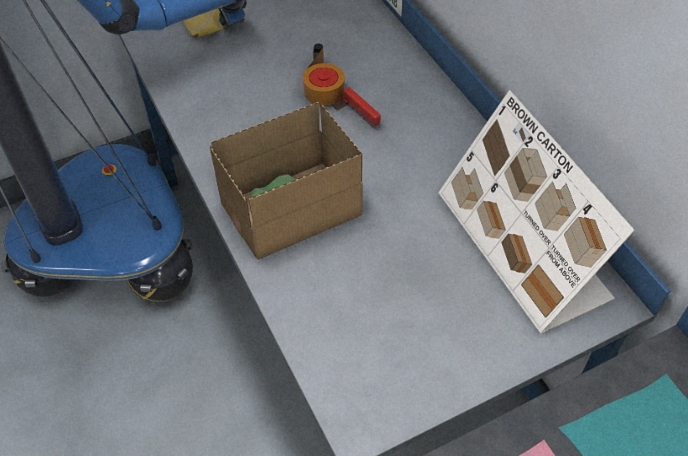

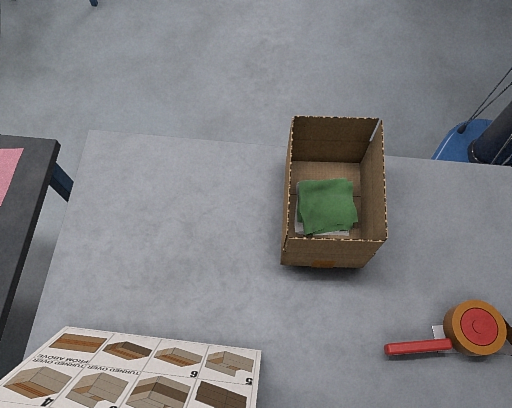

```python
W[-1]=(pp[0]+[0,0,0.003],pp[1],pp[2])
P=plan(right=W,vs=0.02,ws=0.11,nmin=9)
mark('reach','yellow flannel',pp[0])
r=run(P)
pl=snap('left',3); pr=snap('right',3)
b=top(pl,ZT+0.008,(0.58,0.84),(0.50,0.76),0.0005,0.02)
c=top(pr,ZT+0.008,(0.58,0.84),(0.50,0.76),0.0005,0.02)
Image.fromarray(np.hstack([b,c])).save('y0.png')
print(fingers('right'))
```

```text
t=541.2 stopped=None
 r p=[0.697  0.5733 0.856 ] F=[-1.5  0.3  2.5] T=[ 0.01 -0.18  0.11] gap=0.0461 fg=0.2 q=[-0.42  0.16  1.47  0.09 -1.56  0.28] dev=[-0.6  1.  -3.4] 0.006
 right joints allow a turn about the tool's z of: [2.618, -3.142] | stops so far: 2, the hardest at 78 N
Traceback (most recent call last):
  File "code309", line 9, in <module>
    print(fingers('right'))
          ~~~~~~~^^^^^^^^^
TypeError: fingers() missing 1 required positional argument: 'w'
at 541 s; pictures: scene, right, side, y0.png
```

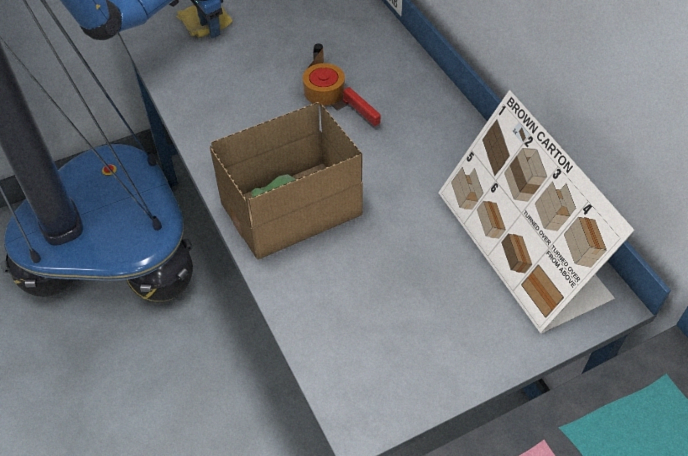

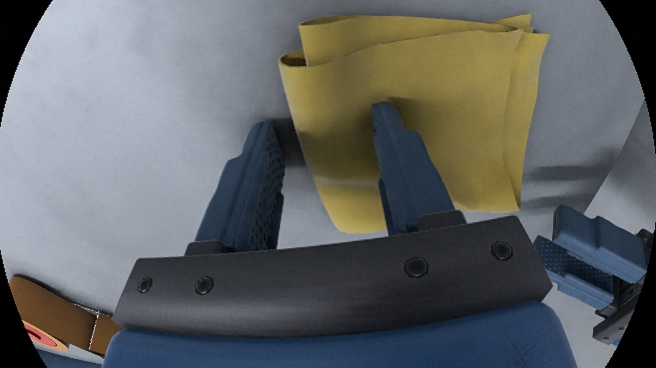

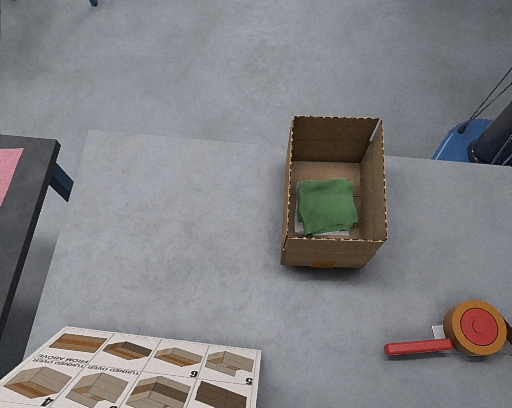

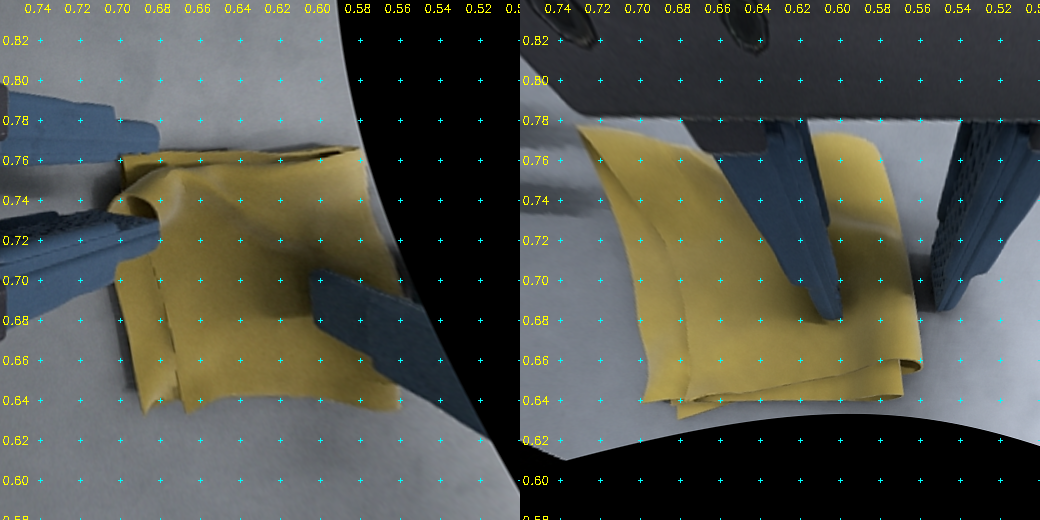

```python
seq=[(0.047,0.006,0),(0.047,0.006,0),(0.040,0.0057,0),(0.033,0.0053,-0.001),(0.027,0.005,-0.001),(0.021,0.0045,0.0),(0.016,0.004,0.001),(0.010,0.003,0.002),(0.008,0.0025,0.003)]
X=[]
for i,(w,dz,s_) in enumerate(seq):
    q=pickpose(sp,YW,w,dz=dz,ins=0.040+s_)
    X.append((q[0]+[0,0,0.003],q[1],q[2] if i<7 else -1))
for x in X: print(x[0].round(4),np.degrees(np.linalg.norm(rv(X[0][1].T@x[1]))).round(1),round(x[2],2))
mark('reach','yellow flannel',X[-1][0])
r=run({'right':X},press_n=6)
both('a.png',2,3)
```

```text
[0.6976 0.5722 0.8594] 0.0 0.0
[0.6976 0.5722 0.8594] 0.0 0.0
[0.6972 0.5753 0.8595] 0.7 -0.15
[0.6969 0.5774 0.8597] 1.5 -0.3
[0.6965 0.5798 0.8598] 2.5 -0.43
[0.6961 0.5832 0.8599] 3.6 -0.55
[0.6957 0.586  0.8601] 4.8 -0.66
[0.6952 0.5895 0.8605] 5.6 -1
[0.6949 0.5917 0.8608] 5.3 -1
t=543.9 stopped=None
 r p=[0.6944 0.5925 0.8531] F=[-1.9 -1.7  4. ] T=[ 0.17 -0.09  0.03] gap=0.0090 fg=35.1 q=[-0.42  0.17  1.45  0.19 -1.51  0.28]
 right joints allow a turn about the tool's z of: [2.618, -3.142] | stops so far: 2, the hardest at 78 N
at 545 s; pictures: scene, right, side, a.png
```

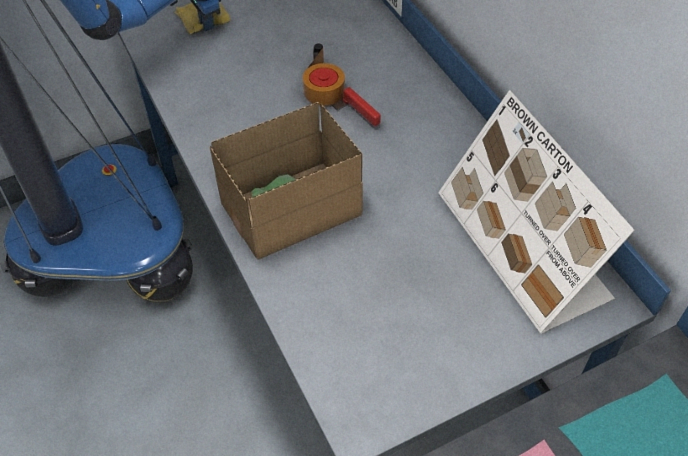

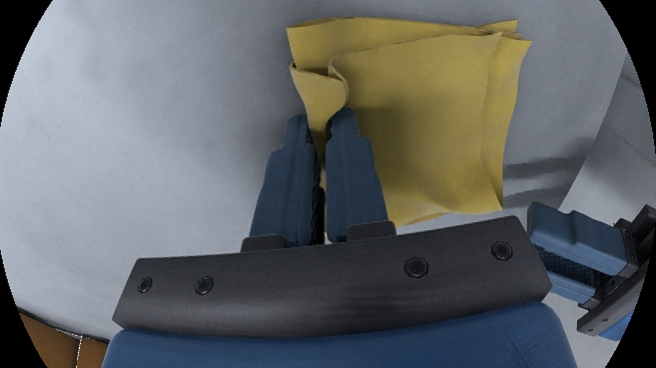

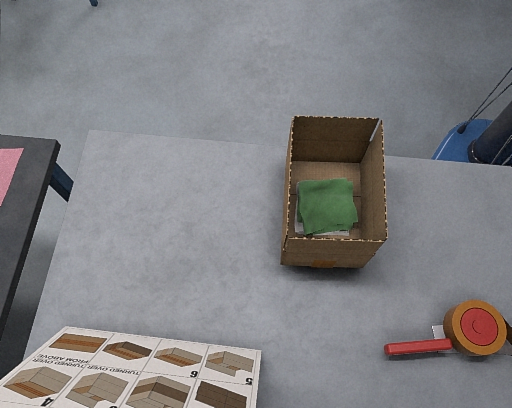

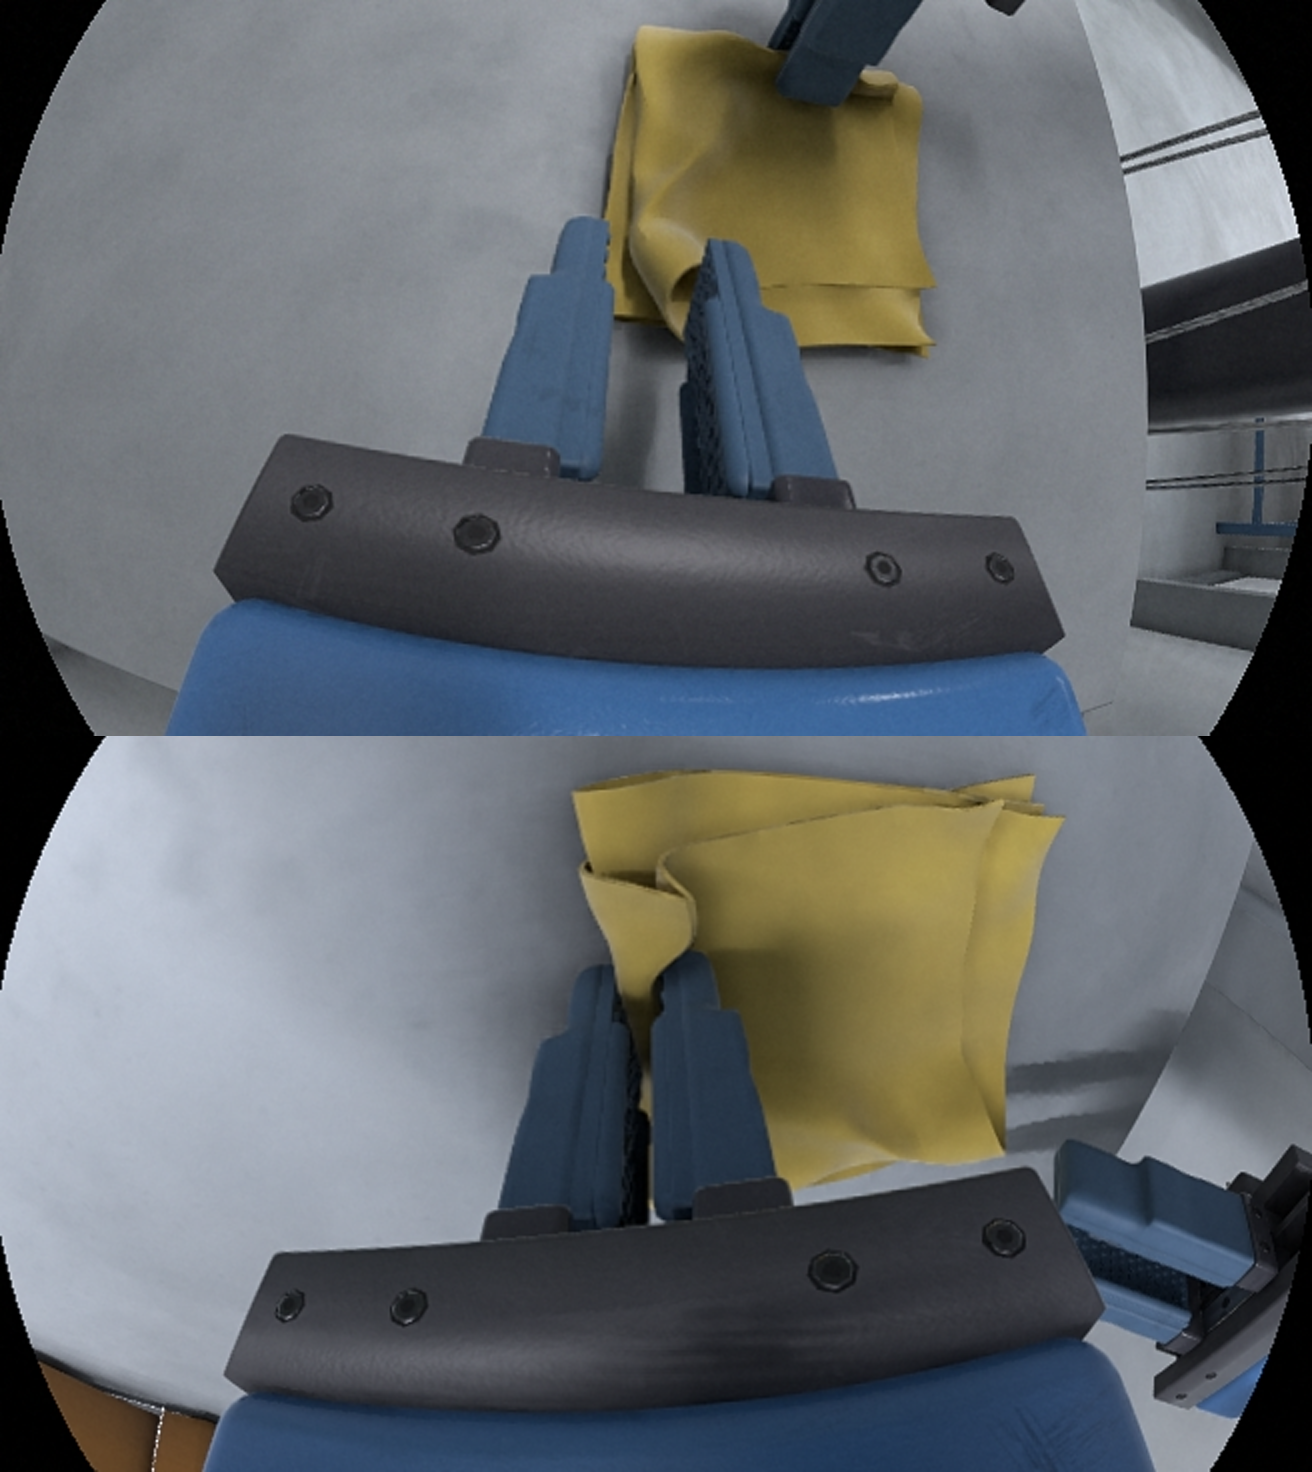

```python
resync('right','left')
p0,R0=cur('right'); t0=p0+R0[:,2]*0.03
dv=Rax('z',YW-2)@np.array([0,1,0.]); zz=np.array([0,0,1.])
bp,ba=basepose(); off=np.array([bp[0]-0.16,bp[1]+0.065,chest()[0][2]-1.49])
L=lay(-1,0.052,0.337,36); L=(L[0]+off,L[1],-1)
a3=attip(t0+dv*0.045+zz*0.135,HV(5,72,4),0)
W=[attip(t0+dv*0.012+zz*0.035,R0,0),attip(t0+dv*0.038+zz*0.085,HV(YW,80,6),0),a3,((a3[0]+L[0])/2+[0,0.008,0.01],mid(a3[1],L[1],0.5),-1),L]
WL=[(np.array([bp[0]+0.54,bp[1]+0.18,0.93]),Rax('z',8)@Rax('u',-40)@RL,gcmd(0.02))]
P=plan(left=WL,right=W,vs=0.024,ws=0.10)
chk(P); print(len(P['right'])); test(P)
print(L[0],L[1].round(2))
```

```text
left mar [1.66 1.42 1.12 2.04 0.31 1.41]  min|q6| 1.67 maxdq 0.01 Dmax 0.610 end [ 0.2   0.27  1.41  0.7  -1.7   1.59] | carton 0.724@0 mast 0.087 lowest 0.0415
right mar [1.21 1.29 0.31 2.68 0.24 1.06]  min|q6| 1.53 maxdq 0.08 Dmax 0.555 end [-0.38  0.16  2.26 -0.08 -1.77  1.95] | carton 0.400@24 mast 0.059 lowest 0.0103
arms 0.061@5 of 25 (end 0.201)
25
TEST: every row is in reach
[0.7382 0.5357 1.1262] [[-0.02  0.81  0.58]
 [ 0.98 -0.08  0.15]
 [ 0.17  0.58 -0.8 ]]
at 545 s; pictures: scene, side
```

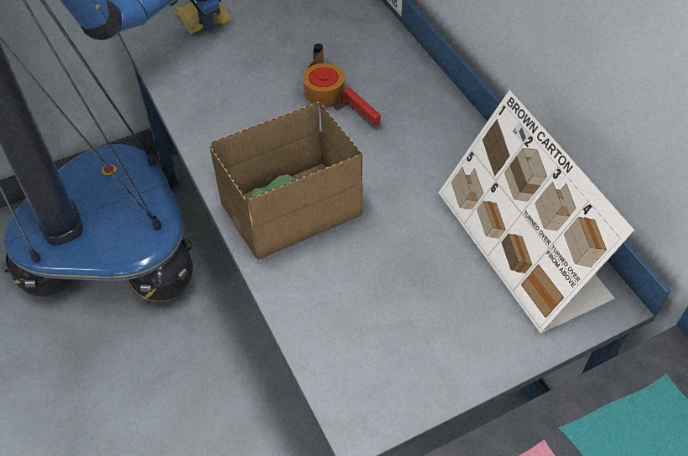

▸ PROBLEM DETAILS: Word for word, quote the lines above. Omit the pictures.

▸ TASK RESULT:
```python
W[-1]=(pp[0]+[0,0,0.003],pp[1],pp[2])
P=plan(right=W,vs=0.02,ws=0.11,nmin=9)
mark('reach','yellow flannel',pp[0])
r=run(P)
pl=snap('left',3); pr=snap('right',3)
b=top(pl,ZT+0.008,(0.58,0.84),(0.50,0.76),0.0005,0.02)
c=top(pr,ZT+0.008,(0.58,0.84),(0.50,0.76),0.0005,0.02)
Image.fromarray(np.hstack([b,c])).save('y0.png')
print(fingers('right'))
```

```text
t=541.2 stopped=None
 r p=[0.697  0.5733 0.856 ] F=[-1.5  0.3  2.5] T=[ 0.01 -0.18  0.11] gap=0.0461 fg=0.2 q=[-0.42  0.16  1.47  0.09 -1.56  0.28] dev=[-0.6  1.  -3.4] 0.006
 right joints allow a turn about the tool's z of: [2.618, -3.142] | stops so far: 2, the hardest at 78 N
Traceback (most recent call last):
  File "code309", line 9, in <module>
    print(fingers('right'))
          ~~~~~~~^^^^^^^^^
TypeError: fingers() missing 1 required positional argument: 'w'
at 541 s; pictures: scene, right, side, y0.png
```





```python
seq=[(0.047,0.006,0),(0.047,0.006,0),(0.040,0.0057,0),(0.033,0.0053,-0.001),(0.027,0.005,-0.001),(0.021,0.0045,0.0),(0.016,0.004,0.001),(0.010,0.003,0.002),(0.008,0.0025,0.003)]
X=[]
for i,(w,dz,s_) in enumerate(seq):
    q=pickpose(sp,YW,w,dz=dz,ins=0.040+s_)
    X.append((q[0]+[0,0,0.003],q[1],q[2] if i<7 else -1))
for x in X: print(x[0].round(4),np.degrees(np.linalg.norm(rv(X[0][1].T@x[1]))).round(1),round(x[2],2))
mark('reach','yellow flannel',X[-1][0])
r=run({'right':X},press_n=6)
both('a.png',2,3)
```

```text
[0.6976 0.5722 0.8594] 0.0 0.0
[0.6976 0.5722 0.8594] 0.0 0.0
[0.6972 0.5753 0.8595] 0.7 -0.15
[0.6969 0.5774 0.8597] 1.5 -0.3
[0.6965 0.5798 0.8598] 2.5 -0.43
[0.6961 0.5832 0.8599] 3.6 -0.55
[0.6957 0.586  0.8601] 4.8 -0.66
[0.6952 0.5895 0.8605] 5.6 -1
[0.6949 0.5917 0.8608] 5.3 -1
t=543.9 stopped=None
 r p=[0.6944 0.5925 0.8531] F=[-1.9 -1.7  4. ] T=[ 0.17 -0.09  0.03] gap=0.0090 fg=35.1 q=[-0.42  0.17  1.45  0.19 -1.51  0.28]
 right joints allow a turn about the tool's z of: [2.618, -3.142] | stops so far: 2, the hardest at 78 N
at 545 s; pictures: scene, right, side, a.png
```





```python
resync('right','left')
p0,R0=cur('right'); t0=p0+R0[:,2]*0.03
dv=Rax('z',YW-2)@np.array([0,1,0.]); zz=np.array([0,0,1.])
bp,ba=basepose(); off=np.array([bp[0]-0.16,bp[1]+0.065,chest()[0][2]-1.49])
L=lay(-1,0.052,0.337,36); L=(L[0]+off,L[1],-1)
a3=attip(t0+dv*0.045+zz*0.135,HV(5,72,4),0)
W=[attip(t0+dv*0.012+zz*0.035,R0,0),attip(t0+dv*0.038+zz*0.085,HV(YW,80,6),0),a3,((a3[0]+L[0])/2+[0,0.008,0.01],mid(a3[1],L[1],0.5),-1),L]
WL=[(np.array([bp[0]+0.54,bp[1]+0.18,0.93]),Rax('z',8)@Rax('u',-40)@RL,gcmd(0.02))]
P=plan(left=WL,right=W,vs=0.024,ws=0.10)
chk(P); print(len(P['right'])); test(P)
print(L[0],L[1].round(2))
```

```text
left mar [1.66 1.42 1.12 2.04 0.31 1.41]  min|q6| 1.67 maxdq 0.01 Dmax 0.610 end [ 0.2   0.27  1.41  0.7  -1.7   1.59] | carton 0.724@0 mast 0.087 lowest 0.0415
right mar [1.21 1.29 0.31 2.68 0.24 1.06]  min|q6| 1.53 maxdq 0.08 Dmax 0.555 end [-0.38  0.16  2.26 -0.08 -1.77  1.95] | carton 0.400@24 mast 0.059 lowest 0.0103
arms 0.061@5 of 25 (end 0.201)
25
TEST: every row is in reach
[0.7382 0.5357 1.1262] [[-0.02  0.81  0.58]
 [ 0.98 -0.08  0.15]
 [ 0.17  0.58 -0.8 ]]
at 545 s; pictures: scene, side
```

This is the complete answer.